I would like to ask the lawyers of the SD a little question concerning my former attorney. Please?
The fellow in question was representing me in case a charge actually went to court. The charge was against my former SO for selling pot. They had no evidence, and I claimed the smoke was mine so he would not get in trouble.
Yes, I know I’m dumb. The charges were eventually dropped, just as my SO got into a work-related accident. That day I took him to the hospital in the next town, and on the way a large city truck plowed into my car.
This was not a good day!
My attorney - we stopped to talk over the latest concerning the aforementioned charges, and he learns of the SO’s accident.
He then offered to be my SO’s attorney - seeing big money. I told him that I needed an attorney too still, for this car accident.
He said that the SO was where the money was, he was the passenger and I the driver.
So then he tells me “Your SO and I are going to sue you and the other driver, but it’s a “friendly” litigation, so don’t worry”
Ya right.
Your profile doesn’t say where you are, so I’ll base this response on the Illinois Code of Professional Responsibility.
Rule 1.7 says that "A lawyer shall not represent a client if the representation of that client will be directly adverse to another client, unless:
the lawyer reasonably believes the representation will not adversely affect the relationship with the other client; and
each client consents after disclosure."
Rule 1.9 says that: "A lawyer who has formerly represented a client in a matter shall not thereafter:
represent another person in the same or substantially related matter in which that person’s interests are materially adverse to the interests of the former client, unless the former client consents after disclosure."
As I read your post, you did not consent.
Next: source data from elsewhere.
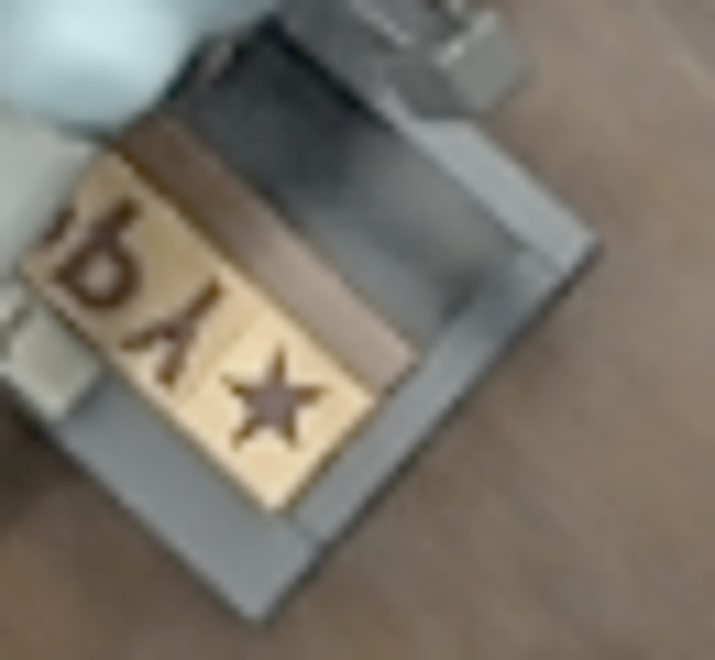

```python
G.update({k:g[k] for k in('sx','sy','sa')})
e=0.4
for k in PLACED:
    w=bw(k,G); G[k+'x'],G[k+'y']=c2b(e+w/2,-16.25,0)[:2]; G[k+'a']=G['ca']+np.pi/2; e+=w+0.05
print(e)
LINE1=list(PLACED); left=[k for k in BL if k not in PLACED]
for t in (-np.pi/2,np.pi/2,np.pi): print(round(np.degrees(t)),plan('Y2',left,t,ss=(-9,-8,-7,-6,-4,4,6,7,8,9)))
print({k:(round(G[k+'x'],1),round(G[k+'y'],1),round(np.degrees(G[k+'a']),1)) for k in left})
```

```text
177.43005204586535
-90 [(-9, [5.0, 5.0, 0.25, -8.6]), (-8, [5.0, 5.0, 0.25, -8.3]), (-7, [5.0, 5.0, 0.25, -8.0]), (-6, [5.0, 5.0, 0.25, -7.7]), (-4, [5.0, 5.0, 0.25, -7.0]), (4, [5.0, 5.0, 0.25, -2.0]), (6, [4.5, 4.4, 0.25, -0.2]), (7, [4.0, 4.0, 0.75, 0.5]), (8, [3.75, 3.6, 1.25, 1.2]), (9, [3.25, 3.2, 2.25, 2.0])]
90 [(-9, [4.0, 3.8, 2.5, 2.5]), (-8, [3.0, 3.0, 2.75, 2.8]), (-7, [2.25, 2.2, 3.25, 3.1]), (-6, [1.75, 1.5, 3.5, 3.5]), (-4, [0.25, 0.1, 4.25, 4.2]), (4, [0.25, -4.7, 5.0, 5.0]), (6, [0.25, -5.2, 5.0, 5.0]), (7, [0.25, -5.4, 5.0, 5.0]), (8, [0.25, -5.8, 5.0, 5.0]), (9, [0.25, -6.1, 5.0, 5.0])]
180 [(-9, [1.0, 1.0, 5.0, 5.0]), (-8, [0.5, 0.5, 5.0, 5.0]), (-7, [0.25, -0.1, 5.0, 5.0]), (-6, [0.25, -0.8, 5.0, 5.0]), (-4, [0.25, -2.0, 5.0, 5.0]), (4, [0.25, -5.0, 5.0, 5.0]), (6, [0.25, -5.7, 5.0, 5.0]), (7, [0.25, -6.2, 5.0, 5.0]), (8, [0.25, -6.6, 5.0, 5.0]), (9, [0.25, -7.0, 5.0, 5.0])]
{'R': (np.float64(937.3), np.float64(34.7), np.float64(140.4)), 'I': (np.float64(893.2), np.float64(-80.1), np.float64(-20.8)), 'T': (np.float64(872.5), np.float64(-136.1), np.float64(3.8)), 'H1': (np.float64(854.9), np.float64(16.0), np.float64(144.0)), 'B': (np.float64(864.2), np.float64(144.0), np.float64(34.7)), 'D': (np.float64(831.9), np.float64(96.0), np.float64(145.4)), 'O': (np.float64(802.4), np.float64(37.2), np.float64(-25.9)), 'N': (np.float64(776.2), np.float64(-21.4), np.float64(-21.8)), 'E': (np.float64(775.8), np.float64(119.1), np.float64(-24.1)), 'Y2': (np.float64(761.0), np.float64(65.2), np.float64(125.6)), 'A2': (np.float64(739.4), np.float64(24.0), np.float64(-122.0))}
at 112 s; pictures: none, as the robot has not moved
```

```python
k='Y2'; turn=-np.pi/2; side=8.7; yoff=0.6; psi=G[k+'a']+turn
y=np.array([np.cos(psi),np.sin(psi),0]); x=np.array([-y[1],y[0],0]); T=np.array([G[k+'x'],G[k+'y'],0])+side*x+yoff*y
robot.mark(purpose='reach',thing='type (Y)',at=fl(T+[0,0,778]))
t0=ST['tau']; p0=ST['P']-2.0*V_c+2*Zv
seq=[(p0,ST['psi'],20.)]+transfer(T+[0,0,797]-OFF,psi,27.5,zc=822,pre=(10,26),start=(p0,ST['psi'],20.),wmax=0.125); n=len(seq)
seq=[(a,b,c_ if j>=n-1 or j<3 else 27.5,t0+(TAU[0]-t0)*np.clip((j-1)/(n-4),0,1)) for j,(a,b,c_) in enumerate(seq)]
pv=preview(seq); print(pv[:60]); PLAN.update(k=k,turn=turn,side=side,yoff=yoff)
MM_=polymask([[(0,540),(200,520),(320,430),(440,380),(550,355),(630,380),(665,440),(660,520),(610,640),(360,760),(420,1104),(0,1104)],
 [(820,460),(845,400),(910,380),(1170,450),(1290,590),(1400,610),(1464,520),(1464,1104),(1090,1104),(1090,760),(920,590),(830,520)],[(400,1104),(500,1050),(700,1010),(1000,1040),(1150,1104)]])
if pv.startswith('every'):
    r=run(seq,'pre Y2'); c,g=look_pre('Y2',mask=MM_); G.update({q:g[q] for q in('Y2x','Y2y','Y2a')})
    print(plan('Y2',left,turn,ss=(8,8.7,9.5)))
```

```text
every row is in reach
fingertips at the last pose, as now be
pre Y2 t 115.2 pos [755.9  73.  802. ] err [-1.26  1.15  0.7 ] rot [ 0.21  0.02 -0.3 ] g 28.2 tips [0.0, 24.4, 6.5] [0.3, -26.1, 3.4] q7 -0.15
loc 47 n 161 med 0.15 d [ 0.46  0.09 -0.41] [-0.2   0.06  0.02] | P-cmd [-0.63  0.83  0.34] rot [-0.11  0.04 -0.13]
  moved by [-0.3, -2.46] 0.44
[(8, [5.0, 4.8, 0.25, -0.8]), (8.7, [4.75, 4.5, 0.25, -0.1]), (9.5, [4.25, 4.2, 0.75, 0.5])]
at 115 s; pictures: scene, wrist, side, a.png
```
Therefore, if you were an existing client at the time the representation of your SO began, and if this happened in Illinois, it appears that the lawyer violated Rule 1.7.
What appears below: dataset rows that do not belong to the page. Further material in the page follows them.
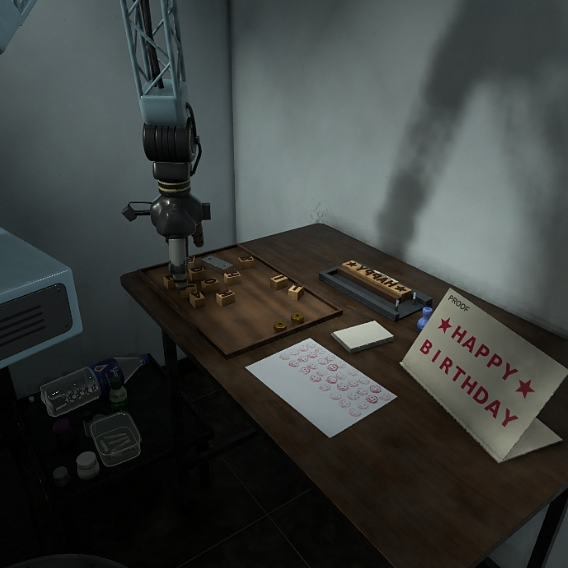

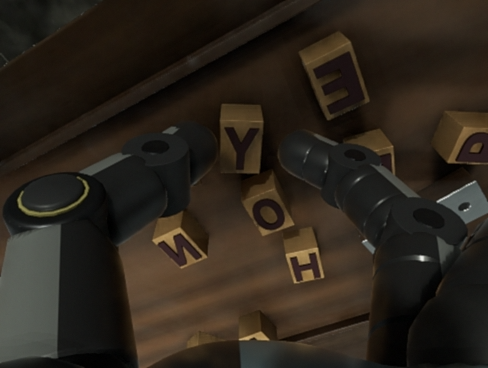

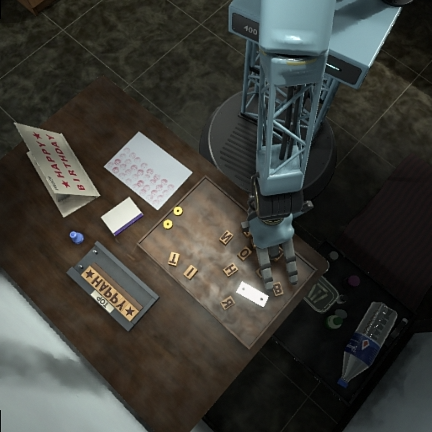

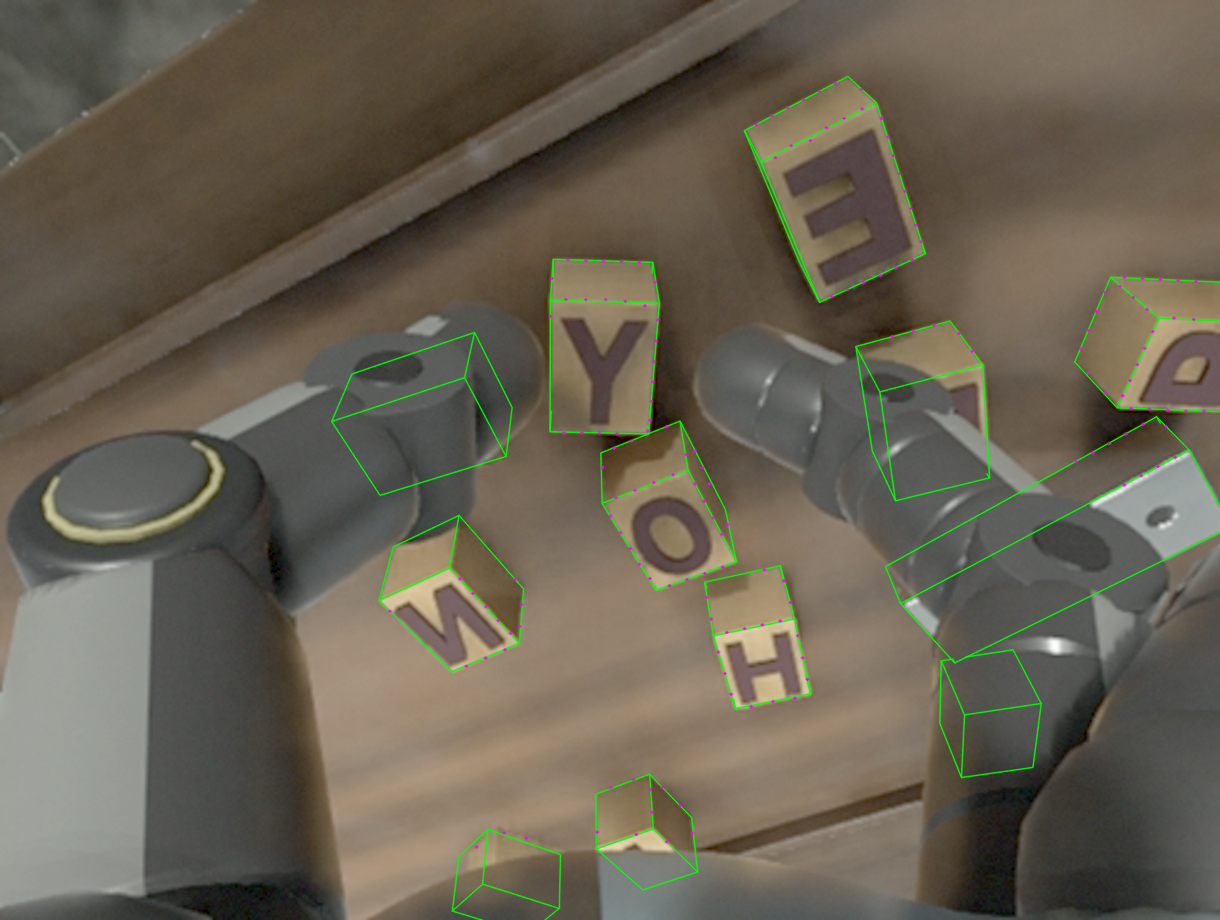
If you were no longer a client (you stated that this happened when the prior matter was winding up, so this is a little unclear), the lawyer probably is on firm ground, as the two matters are not substantially ralated, so there would be no violation of Rule 1.9.
The model ethical rules - and the specific rules in Virginia - providein pertinent part: “A lawyer who has formerly represented a client in a matter shall not thereafter represent another person the same or a substantially related matter in which that person’s interests are materially adverse to the interests of the former client unless both the present and former client consent after consultation. emphasis added”
I don’t think a civil negligence trial and a criminal possession trial are “the same or substantially similar.” But there are a number of things that make it extremely unwise. The lawyer would be precluded from impeaching your credibility with the use of any information he gained in representing you, for example. He would be significantly impaired, to the detriment of your former SO.
It would be unwise in the extreme, but I think it’s technically ethical - at least in Virginia.
It appears that both Illinois and Virginia use the same ABA Model Code.
I direct your attention to the point I made: the “same or substantially similar” language. Surely you’re not suggesting that a civil negligence case and a criminal marijuana possession case are “the same or substantially similar” within the meaning of the rule?
Rick, I think you misread my reply. I agreed with your point that if Rule 1.9 governs (in other words, if the OP was a **former ** client), then the lawyer was in compliance with the rule.
However, if the OP was an existing client, rule 1.7 would govern. As the interests of the two persons involved were directly adverse (he was suing her), and as she didn’t consent (or so it appears), the lawyer would be in violation of the applicable rule.
It therefore comes down to whether the criminal matter had concluded when the lawyer took on the representation of the civil matter. As my reply said, this is unclear. (Although most likely it had not concluded, as the OP and her SO were apparently still consulting with the lawyer about the criminal matter when he suugested representing the SO in the civil matter.)
(note that there is no requirement in Rule 1.7 that the matters be substantially related in order for the representation to be prohibited.)
That said, I agree with your point that, even if Rule 1.9 applies, the lawyer’s decision to represent the SO was unwise.
On another note, there is no such thing as “friendly litigation.” If your insurance company won’t settle, you could end up with a judgment against you. Good luck.